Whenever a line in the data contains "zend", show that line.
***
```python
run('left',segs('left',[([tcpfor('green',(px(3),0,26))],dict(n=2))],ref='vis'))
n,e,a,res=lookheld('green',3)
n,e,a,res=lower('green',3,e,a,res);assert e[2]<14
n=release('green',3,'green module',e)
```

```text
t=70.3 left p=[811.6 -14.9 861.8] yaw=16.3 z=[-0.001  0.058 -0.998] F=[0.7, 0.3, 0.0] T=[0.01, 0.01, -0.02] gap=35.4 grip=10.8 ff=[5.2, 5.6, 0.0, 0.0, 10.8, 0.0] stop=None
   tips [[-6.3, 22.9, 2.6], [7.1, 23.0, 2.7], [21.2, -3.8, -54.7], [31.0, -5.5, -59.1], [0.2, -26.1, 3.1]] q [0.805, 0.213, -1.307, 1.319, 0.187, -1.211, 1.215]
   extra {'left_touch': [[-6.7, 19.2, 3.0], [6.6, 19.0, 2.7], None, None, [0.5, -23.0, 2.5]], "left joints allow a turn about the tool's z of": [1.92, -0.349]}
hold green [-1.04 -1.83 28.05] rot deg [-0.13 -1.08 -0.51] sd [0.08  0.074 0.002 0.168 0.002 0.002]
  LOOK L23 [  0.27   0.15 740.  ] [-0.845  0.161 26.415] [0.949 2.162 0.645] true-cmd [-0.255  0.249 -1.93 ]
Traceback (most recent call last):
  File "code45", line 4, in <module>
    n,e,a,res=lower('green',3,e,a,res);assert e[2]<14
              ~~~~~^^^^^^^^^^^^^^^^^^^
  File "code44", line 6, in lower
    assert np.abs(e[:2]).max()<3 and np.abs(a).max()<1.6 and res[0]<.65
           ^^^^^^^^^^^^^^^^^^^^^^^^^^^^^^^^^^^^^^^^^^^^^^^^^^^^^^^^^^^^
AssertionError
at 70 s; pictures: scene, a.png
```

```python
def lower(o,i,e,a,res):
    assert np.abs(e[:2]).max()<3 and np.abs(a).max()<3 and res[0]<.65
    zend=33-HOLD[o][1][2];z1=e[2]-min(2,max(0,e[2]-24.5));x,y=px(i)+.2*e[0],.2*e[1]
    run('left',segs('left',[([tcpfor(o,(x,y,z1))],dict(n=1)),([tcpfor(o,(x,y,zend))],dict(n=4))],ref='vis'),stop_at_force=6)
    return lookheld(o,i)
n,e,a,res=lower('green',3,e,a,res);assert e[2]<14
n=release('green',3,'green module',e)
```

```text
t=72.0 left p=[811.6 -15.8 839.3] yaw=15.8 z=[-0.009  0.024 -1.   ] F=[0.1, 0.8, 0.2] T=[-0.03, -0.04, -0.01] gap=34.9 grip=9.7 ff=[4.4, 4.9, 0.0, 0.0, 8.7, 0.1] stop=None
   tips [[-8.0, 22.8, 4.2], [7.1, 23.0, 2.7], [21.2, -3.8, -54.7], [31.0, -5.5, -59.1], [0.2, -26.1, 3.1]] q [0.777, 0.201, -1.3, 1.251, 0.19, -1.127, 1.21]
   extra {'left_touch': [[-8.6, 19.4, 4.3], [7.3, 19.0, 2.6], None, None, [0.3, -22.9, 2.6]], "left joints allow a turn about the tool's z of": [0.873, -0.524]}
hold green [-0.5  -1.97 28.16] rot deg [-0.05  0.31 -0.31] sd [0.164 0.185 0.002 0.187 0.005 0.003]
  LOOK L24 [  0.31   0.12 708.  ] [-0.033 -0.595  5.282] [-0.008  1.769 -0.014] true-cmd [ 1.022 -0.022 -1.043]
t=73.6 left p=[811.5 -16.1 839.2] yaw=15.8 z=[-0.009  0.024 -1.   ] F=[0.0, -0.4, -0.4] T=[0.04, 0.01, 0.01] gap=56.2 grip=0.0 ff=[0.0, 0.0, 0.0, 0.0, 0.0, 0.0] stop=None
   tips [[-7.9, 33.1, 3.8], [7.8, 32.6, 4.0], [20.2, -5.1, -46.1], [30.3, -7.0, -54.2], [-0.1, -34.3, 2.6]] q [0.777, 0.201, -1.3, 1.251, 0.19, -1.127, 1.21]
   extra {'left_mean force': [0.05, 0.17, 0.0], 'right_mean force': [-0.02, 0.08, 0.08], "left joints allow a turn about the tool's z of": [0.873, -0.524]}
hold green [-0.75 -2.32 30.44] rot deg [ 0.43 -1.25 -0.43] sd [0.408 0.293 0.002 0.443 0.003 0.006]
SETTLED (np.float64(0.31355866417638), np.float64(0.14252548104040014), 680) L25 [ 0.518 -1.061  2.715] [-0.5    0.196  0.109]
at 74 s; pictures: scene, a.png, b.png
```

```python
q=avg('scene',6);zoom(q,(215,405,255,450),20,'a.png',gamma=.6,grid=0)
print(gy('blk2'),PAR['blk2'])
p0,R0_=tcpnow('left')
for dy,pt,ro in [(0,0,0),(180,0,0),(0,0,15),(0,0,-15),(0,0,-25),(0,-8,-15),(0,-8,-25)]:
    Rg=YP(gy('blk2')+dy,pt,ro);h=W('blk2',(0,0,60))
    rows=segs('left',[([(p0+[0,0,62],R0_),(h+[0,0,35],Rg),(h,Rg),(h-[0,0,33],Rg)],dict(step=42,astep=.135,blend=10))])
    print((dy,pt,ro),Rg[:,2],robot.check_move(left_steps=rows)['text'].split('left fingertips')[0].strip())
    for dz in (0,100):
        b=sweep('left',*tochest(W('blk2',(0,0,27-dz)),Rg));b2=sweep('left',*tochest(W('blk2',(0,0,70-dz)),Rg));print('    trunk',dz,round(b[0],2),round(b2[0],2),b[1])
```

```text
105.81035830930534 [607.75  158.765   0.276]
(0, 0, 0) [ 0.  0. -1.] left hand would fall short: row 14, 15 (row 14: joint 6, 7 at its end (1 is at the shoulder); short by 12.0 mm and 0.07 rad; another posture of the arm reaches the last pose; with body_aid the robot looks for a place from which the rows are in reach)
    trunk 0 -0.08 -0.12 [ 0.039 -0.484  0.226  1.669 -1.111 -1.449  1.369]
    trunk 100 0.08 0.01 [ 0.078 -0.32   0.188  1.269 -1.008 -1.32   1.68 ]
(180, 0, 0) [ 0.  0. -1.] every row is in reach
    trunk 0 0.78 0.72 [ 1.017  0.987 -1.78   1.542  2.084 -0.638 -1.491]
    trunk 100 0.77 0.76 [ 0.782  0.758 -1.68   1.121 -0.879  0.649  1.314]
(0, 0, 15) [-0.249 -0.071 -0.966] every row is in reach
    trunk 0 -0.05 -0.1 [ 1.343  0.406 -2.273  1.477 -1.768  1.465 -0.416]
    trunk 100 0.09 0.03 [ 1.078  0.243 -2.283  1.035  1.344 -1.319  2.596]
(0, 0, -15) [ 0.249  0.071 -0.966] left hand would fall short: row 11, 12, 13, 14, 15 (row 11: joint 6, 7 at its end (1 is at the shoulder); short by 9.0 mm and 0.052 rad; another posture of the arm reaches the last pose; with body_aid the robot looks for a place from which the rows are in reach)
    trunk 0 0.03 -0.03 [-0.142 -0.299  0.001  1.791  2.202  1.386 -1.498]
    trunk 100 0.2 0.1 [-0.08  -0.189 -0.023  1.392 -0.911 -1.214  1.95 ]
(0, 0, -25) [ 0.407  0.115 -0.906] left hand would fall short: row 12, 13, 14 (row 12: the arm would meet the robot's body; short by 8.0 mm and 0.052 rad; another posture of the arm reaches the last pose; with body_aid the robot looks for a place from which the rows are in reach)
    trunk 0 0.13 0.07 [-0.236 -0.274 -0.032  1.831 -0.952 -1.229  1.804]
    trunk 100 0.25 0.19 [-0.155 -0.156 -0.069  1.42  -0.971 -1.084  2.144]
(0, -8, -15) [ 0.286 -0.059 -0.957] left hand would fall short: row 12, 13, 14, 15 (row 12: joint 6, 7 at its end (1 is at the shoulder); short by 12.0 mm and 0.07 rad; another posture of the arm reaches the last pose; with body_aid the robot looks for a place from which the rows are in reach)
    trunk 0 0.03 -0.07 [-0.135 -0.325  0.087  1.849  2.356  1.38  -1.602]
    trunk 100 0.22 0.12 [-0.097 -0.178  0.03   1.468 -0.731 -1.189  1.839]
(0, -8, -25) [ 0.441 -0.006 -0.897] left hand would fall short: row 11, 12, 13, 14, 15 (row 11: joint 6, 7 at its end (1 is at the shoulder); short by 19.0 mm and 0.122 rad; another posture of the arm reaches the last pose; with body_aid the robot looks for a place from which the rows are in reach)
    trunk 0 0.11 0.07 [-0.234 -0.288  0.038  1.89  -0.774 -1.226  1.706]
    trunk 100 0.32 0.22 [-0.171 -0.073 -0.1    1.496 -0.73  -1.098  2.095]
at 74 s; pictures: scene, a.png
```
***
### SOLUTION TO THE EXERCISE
    zend=33-HOLD[o][1][2];z1=e[2]-min(2,max(0,e[2]-24.5));x,y=px(i)+.2*e[0],.2*e[1]
    run('left',segs('left',[([tcpfor(o,(x,y,z1))],dict(n=1)),([tcpfor(o,(x,y,zend))],dict(n=4))],ref='vis'),stop_at_force=6)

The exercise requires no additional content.